Episode 007 ("Silence") reframes silence as something charged and revealing, not empty: when noise stops, what's true in us and around us becomes audible. The episode moves through silence's good forms—recollection, deep listening, truthfulness before God, freedom from the last word, prayer, and wonder—showing how silence can gather the scattered self and make room for real encounter.

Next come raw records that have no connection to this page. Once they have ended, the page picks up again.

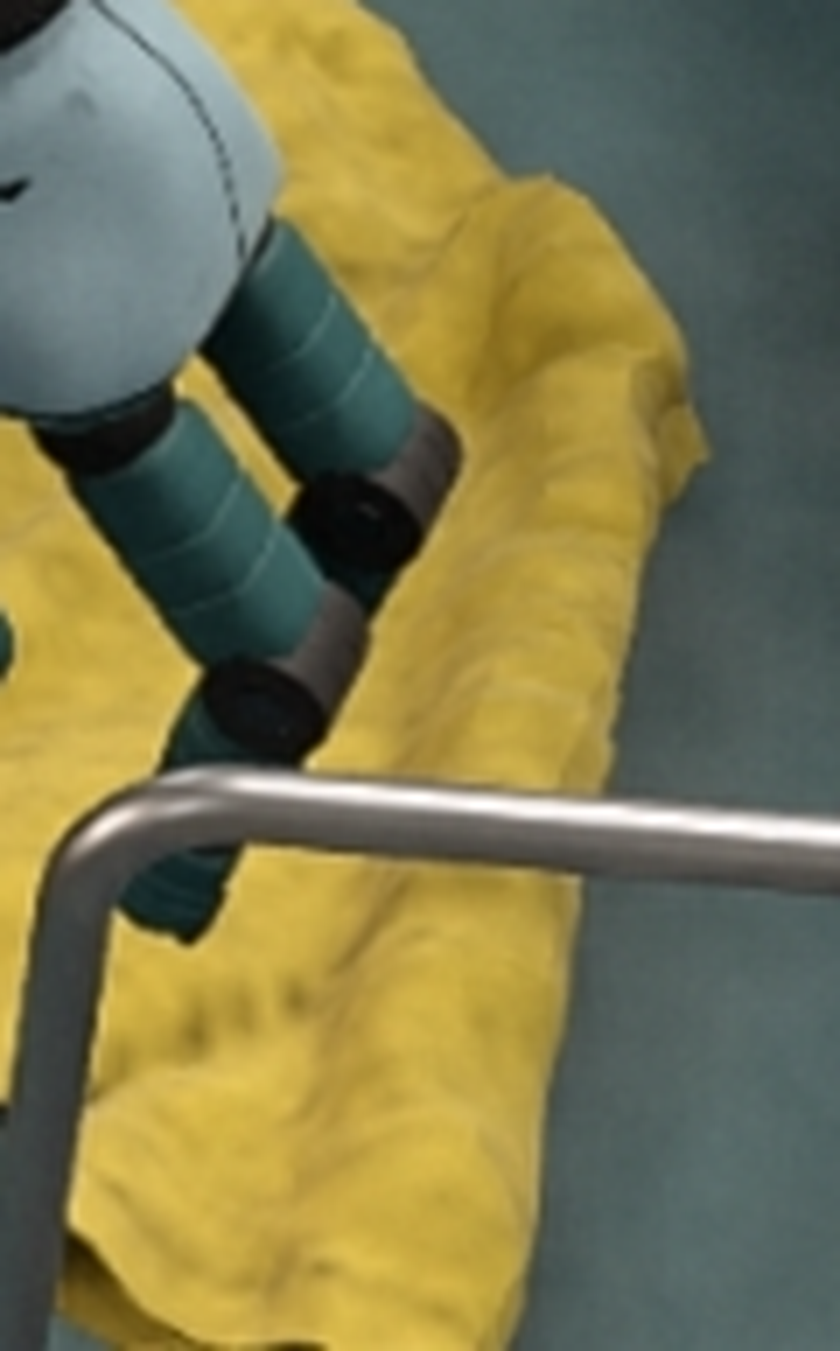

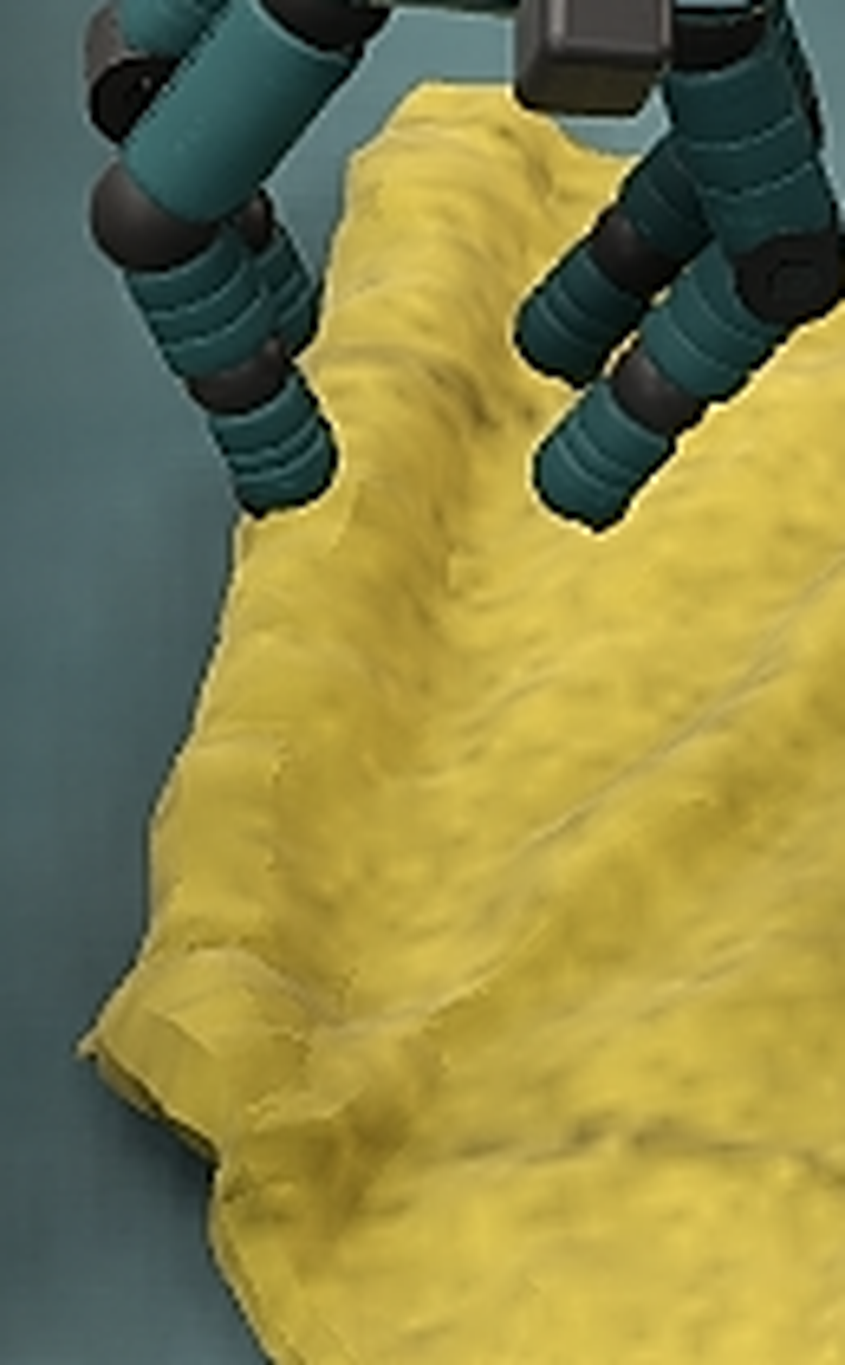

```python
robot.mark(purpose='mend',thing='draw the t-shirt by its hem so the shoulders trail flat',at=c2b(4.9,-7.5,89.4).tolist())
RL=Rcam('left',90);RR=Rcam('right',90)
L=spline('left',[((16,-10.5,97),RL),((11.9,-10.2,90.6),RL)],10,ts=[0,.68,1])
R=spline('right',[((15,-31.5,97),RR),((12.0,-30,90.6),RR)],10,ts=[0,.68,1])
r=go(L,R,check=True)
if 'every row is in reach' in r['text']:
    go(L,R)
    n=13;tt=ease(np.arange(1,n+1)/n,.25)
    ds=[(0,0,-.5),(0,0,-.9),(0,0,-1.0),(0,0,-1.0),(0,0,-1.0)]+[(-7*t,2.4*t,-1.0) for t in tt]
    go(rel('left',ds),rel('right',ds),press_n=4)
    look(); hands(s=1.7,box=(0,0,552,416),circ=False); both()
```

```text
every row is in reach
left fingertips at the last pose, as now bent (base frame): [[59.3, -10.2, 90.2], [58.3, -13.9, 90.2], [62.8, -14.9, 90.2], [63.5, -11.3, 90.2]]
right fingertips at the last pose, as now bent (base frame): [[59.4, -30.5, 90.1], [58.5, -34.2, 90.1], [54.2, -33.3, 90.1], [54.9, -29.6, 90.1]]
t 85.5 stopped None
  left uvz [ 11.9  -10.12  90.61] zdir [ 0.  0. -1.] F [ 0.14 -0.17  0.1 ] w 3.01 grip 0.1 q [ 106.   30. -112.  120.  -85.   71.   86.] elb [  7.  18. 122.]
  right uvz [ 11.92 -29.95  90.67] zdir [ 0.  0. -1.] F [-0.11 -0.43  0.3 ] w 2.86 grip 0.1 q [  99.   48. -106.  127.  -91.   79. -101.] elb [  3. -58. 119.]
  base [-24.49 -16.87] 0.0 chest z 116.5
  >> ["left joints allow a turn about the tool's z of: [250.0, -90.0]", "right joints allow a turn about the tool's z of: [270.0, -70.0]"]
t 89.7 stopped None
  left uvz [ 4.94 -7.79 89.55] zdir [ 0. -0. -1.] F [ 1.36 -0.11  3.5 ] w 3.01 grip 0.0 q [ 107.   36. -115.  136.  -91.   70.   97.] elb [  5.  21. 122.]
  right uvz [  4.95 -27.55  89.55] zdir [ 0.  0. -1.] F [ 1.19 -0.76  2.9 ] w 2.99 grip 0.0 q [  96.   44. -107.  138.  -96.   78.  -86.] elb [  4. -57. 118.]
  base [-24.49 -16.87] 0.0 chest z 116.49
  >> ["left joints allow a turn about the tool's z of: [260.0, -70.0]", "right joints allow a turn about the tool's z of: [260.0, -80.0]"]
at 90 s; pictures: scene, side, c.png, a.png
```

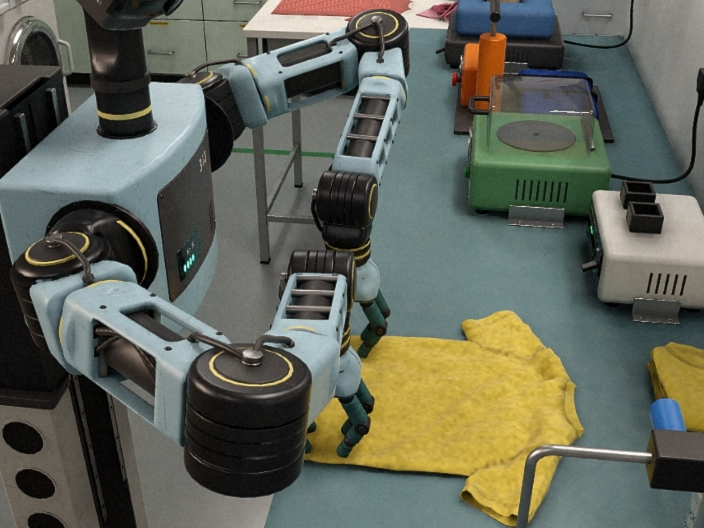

It also names silence's shadow side: complicity, avoidance, isolation, control (the silent treatment), and suppression within communities that prize "peace" over truth. From there, the script grounds silence in the Catholic tradition as a discipline ordered to truth and charity, drawing on voices like St. Benedict (silence as a guardrail for trustworthy speech), St. Romuald and the Carthusians/St. Bruno (silence as stability and friendship with God), Guigo II (silence as the "mortar" of lectio divina), William of St.-Thierry (silence as exposure for healing), St. Aelred (silence that protects love and friendship), Dom Chautard (silence as the engine room of apostolic fruitfulness), and St. Peter Damian (silence offered back to the Church as intercessory service).
The episode closes with a practical "rule of life": a daily minute of arrival, a Benedictine pause to avoid sinful speech, watchfulness over thoughts, weekly lectio, a vow against gossip, and the courage to break silence when truth and charity require it—so that words, when spoken, are born from prayerful steadiness rather than panic or ego.